Speakers discussed labor and other topics during the Michigan Pomesters annual Ridgefest in Conklin, Michigan, on Aug. 3. (Matt Milkovich/Good Fruit Grower)
Speakers discussed labor and other topics during the Michigan Pomesters annual Ridgefest in Conklin, Michigan, on Aug. 3. (Matt Milkovich/Good Fruit Grower)

Michigan Pomesters held its 12th annual Ridgefest field day Aug. 3. The hosts were three orchards in the town of Conklin, located in Michigan’s Fruit Ridge region north of Grand Rapids.

The theme of this year’s Ridgefest was farm labor, especially the state of the federal H-2A guest-worker program. Rep. John Moolenaar, R-Mich., who represents most of Michigan’s apple growers in the state’s 2nd Congressional District, and Sen. Debbie Stabenow, D-Mich., who chairs the U.S. Senate Committee on Agriculture, Nutrition & Forestry, both spoke at the field day, discussing the difficulties of the H-2A guest-worker program and stressing the need for bipartisan solutions. Stabenow, who will retire from the Senate at the end of her current term, was given the Michigan Pomesters 2023 Fruit Person of the Year award after her talk.

In the past decade, Michigan fruit growers have come to rely more and more on H-2A workers. Digging deeper into that theme was Katie Vargas, a member of the family that runs Joe Rasch Orchards in Conklin. One of the first Michigan orchards to hire H-2A workers during a pilot program in 2014, Joe Rasch Orchards now completely relies on H-2A labor to pick its apples. In the past two years, the company had one domestic applicant apply for a picker position, and 75 pickers were needed, Vargas told the Ridgefest audience. 

“(H-2A) saved our farm,” she said. “There are not people applying for the jobs.”

But if H-2A continues to become more expensive and complicated, it could still mean the end for her orchard and others, said Vargas, who spent five years at Michigan Farm Bureau helping growers navigate the H-2A program before rejoining the family farm.

H-2A wages, calculated by the federal government, keep going up, and growers have no say in the decisions. That lack of control makes it difficult for farms to come up with long-term budgets and marketing plans, she said.

“For a while, H-2A wages would go up a few cents a year,” Vargas said. “In the last seven years, it started to skyrocket.”
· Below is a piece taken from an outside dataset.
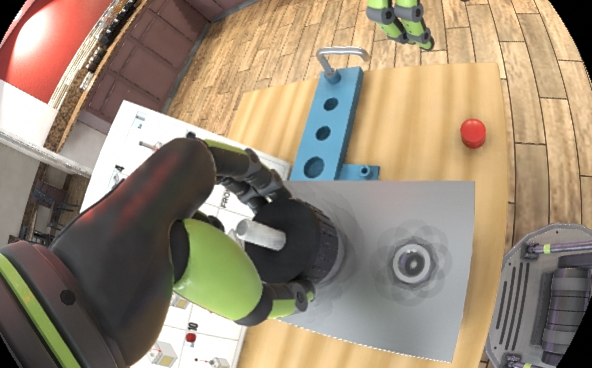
The U.S. Department of Labor rolled out new rules for the H-2A program last year, but those reforms only made things more complicated for employers, she said. 
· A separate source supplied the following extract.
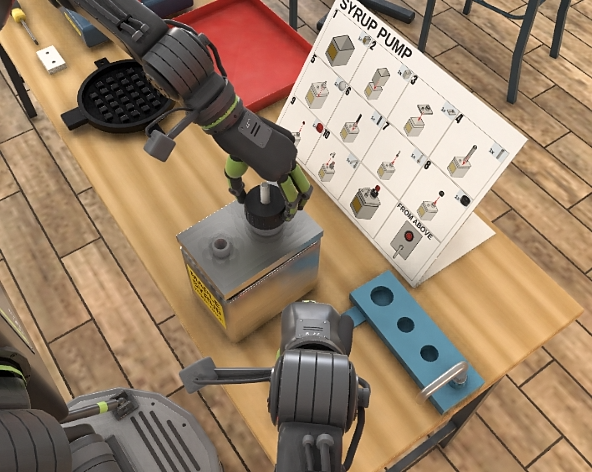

The bottom line is that fruit growers need to speak up and make plain the importance of H-2A workers to the survival of their family orchards. 

“We have to make our voices heard,” Vargas said. “We can convey our messages to representatives to go out on our behalf, but I think that it’s so much more impactful and effective if they hear it directly from us.”

Ridgefest attendees also saw a block of grafted-over trees at Umlor Orchards, an on-farm nursery at B & L Orchards, and blocks of Ambrosia and MAIA-1 (marketed as EverCrisp) at Ridgeview Orchards. At Ridgeview, they also saw a Mini GUSS autonomous sprayer in action.